Свою новую квартиру Клер возненавидела сразу. Здесь было страшно жарко и летом, и зимой — и так темно, что свет приходилось включать даже днём; и конечно же шумно. Последняя шлюзовая камера перед операционной: Клер воспринимала эту квартиру как прихожую в апартаментах Смерти: ей казалось, что она здесь погибнет, не сможет отсюда выйти, и, хотя она не была лежачей, любое движение требовало сверхчеловеческого усилия, каждая ступенька причиняла боль, каждый поворот рождал ощущение, будто сердце вот-вот отсоединится от тела, вывалится из груди и упадёт, ненужная деталь; это была ловушка, превратившая её в жалкое, шатающееся, прихрамывающее создание на грани исчезновения. День за днём пространство вокруг неё скукоживалось, ограничивало её жесты, сковывало движения, суживало всё сущее; иногда Клер казалось, что ей на голову надели пластиковый пакет с какой-то волокнистой субстанцией, мешающей дышать, отравляющей жизнь. Она стала мрачной. Младшему сыну, который однажды вечером зашёл её навестить, она заявила: сама мысль о том, что во мне будет биться сердце мертвеца, выводит меня из себя; странная ситуация — и ты знаешь: я от неё устала.

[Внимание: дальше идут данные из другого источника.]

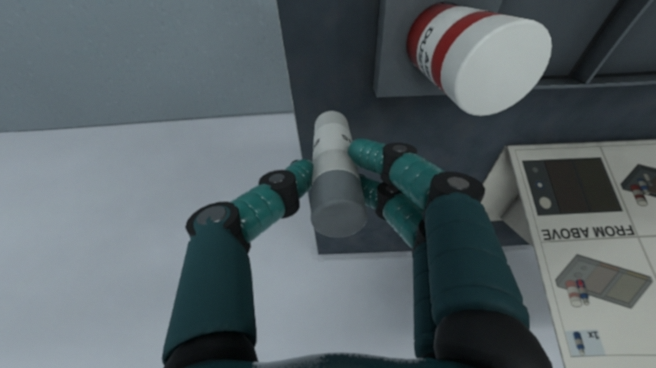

Сначала Клер храбрилась и не желала обживать новую квартиру, считая её временным пристанищем. Но первые недели, проведённые на новом месте, изменили её отношения со временем. Не то чтобы время, парализованное болезнью, тревожным ожиданием или всем, что мешает двигаться, замедлило свой бег; не то чтобы оно застоялось, как застаивалась кровь в лёгких у Клер, — нет: время развалилось на фрагменты, лишилось своей обычной последовательности. Не было больше чёткой грани между днём и ночью — этому способствовал постоянный полумрак, царивший в квартире; Клер всё время спала, утверждая, что таким образом переживает шок, связанный с переездом. Старший и средний сыновья назначили днём посещений воскресенье, и это печалило больную, хотя сама она не понимала почему. Иногда дети упрекали мать в отсутствии оптимизма: ты живёшь прямо напротив Питье — лучше трудно придумать, говорили они, храня серьёзные лица. Только младший сын приходил, когда вздумается, и долго баюкал Клер в объятиях: он был выше матери почти на голову.
Отвратительная зима, злая весна, — Клер не видела, как зазеленел лес, как вновь обрели сочность цвета природы; ей не хватало лугов и подлеска, золотистых пней и кудрявого папоротника; не хватало света, пробивающегося сквозь кроны, птичьего многоголосия, наперстянки, растущей за лесом вдоль тайных троп, — безнадёжное лето. Клер слабела; тебе надо взбодриться; нужны ежедневный уход, полноценная еда; ты должна питаться строго по часам, вдалбливали Клер все, кто приходил её проведать и находил печальной, безжизненной, отсутствующей, в общем, хандрящей; красота черноглазой блондинки поблёкла, разъеденная беспокойством и недостатком свежего воздуха; волосы потускнели; глаза остекленели; изо рта шёл дурной запах; она всё время ходила в пижаме. Старший и средний сыновья бросились искать кого-нибудь, кто позаботился бы о матери, помогал бы по дому, взял бы на себя хозяйство, следил бы за приёмом лекарств. Узнав о затеваемой интриге, Клер встрепенулась и пришла в бешенство: они что, хотят окончательно лишить её свободы, которой и так у неё почти не осталось? Бледная, она с горечью бормотала: не желаю находиться под постоянным надзором — и не хочу больше говорить ни о здоровье, ни о болезни.